Thelma Alice Todd (July 29, 1906 – December 16, 1935) was an American actress and businesswoman, variously nicknamed "the Ice Cream Blonde" and "Hot Toddy", who appeared in about 120 feature films and shorts between 1926 and 1935. She is remembered for her comedic roles opposite ZaSu Pitts; in films such as the Marx Brothers' Monkey Business and Horse Feathers; and in a number of Charley Chase's short comedies. She co-starred with Buster Keaton and Jimmy Durante in Speak Easily. She also had roles in several Wheeler and Woolsey and Laurel and Hardy films; her role in the last of these (The Bohemian Girl) was drastically shrunk in post-production following her sudden death in 1935 at the age of 29.

==Early life==
Thelma Alice Todd was born on July 29, 1906, in Lawrence, Massachusetts, to John Shaw Todd, an upholsterer from Ireland, and later, a superintendent of streets, an alderman, and Lawrence's commissioner of health and charities in 1912 and Alice Elizabeth Edwards, an immigrant from Canada. She had an elder brother, William, who died in an accident in 1910. She was a bright and successful student. Intending to become a schoolteacher, she enrolled at the Lowell Normal School (now University of Massachusetts, Lowell) after graduating from high school in 1923. As a student, she earned money as a model, entered beauty pageants in her late teens, gained the attention of Elks Lodge 65, was crowned 1925 Miss Lawrence, and won the title of 1925 Miss Massachusetts. While representing her home state, she was spotted by a Hollywood talent scout. She was offered a slot at the Paramount Players School in Astoria, Queens, New York City, at a time when Paramount Studios was training would-be-actors in acting, diction, athletics, and manners. Of the 16 members of her cohort, only Charles "Buddy" Rogers also made it to Hollywood. Todd later found work, in 1929, at Hal Roach Studios.

==Career==

===Film ===
During the silent film era, Todd appeared in numerous supporting roles that made full use of her beauty, but gave her little chance to act. With the advent of the talkies, she was able to expand her roles when producer Hal Roach signed her to appear with comedy stars such as Harry Langdon, Charley Chase, and Laurel and Hardy.

In 1931, Roach cast Todd in her own series of 17- to 27-minute slapstick comedy shorts. To create a female version of Laurel and Hardy, Roach teamed Todd with ZaSu Pitts for 17 shorts, from Let's Do Things (June 1931) through One Track Minds (May 1933). When Pitts left in 1933, she was replaced by Patsy Kelly, who appeared with Todd in 21 shorts, from Beauty and the Bus (September 1933) through An All-American Toothache (January 1936). These shorts often cast Todd as a levelheaded working girl doing her best to remain poised and charming despite numerous problems and her ditzy sidekick's embarrassing antics.

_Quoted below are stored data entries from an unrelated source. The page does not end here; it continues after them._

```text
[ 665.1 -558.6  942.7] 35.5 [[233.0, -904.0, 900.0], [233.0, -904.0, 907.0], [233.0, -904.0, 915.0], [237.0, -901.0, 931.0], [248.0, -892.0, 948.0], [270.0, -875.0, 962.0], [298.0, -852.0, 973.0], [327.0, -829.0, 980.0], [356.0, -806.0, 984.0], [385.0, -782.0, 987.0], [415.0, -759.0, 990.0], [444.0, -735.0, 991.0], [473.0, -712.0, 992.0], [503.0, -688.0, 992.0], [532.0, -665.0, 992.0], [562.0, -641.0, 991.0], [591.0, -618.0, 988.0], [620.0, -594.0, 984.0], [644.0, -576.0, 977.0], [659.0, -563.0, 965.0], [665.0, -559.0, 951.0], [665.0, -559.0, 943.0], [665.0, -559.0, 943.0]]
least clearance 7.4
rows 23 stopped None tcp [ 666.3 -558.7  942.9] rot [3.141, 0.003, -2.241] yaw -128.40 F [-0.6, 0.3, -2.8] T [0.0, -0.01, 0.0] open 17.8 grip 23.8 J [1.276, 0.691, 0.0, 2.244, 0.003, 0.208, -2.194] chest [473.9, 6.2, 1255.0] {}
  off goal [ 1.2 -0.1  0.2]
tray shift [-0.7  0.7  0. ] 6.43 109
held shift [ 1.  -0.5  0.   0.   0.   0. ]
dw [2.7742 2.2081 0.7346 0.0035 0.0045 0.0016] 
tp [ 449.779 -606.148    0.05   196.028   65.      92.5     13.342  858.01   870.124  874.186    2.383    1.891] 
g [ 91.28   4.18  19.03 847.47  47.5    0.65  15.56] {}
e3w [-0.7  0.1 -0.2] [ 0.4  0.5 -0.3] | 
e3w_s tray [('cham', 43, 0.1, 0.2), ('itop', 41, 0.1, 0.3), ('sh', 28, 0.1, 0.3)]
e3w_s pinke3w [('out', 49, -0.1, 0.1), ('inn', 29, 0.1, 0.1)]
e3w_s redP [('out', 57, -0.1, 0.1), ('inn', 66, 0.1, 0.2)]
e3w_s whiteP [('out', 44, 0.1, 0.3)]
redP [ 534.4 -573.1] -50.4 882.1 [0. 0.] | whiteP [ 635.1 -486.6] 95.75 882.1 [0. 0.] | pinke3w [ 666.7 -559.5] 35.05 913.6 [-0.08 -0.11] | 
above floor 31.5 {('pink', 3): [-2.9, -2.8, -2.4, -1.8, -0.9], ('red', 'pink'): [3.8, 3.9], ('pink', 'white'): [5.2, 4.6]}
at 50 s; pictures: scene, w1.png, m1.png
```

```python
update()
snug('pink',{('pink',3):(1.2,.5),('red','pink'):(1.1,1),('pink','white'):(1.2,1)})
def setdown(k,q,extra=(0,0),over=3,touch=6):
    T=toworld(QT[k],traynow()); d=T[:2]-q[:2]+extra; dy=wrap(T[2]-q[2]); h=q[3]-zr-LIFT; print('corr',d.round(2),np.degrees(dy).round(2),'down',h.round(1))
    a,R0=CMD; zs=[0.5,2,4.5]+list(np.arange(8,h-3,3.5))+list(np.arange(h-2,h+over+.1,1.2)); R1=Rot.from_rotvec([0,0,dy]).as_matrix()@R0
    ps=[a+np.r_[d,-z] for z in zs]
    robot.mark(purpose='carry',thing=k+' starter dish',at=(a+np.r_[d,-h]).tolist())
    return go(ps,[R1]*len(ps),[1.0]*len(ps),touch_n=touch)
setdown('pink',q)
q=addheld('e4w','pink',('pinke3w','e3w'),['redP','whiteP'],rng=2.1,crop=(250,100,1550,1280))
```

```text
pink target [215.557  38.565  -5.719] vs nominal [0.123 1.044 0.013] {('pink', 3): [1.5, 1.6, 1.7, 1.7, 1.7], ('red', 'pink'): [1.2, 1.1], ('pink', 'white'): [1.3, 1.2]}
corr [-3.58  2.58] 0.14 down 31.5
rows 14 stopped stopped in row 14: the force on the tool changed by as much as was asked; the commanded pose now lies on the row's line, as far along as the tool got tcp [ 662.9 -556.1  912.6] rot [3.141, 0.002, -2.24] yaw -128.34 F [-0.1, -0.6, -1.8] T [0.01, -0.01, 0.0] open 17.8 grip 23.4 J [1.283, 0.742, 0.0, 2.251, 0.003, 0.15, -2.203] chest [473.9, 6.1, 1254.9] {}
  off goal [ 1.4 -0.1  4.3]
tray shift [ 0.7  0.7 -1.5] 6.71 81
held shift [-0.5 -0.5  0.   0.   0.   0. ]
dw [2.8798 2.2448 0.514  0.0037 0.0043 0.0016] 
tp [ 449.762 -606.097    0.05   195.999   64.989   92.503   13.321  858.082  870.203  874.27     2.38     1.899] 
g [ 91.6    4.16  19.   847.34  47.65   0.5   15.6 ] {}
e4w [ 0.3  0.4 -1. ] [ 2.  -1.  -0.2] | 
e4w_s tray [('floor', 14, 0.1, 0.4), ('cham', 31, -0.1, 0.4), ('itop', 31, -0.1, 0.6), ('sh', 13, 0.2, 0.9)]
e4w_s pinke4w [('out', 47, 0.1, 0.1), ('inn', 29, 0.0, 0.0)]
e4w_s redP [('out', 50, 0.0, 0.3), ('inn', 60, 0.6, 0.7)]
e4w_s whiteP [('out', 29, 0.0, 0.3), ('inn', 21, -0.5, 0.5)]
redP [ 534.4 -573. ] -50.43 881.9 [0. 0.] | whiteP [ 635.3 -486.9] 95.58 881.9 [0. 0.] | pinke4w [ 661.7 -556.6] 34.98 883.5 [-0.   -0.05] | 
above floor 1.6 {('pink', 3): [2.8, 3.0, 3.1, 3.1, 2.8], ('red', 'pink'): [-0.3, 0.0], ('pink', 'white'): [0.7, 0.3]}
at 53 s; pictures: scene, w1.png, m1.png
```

In 1931, Todd starred in Corsair, a film directed by Roland West, with whom she became romantically involved.

Todd became highly regarded as a capable film comedian, and Roach lent her to other studios to play opposite Wheeler & Woolsey, Buster Keaton, Joe E. Brown, and the Marx Brothers. She also successfully appeared in dramas, such as the original 1931 version of The Maltese Falcon starring Ricardo Cortez as Sam Spade, in which she played Miles Archer's treacherous widow. She appeared in around 120 feature films and shorts in her career.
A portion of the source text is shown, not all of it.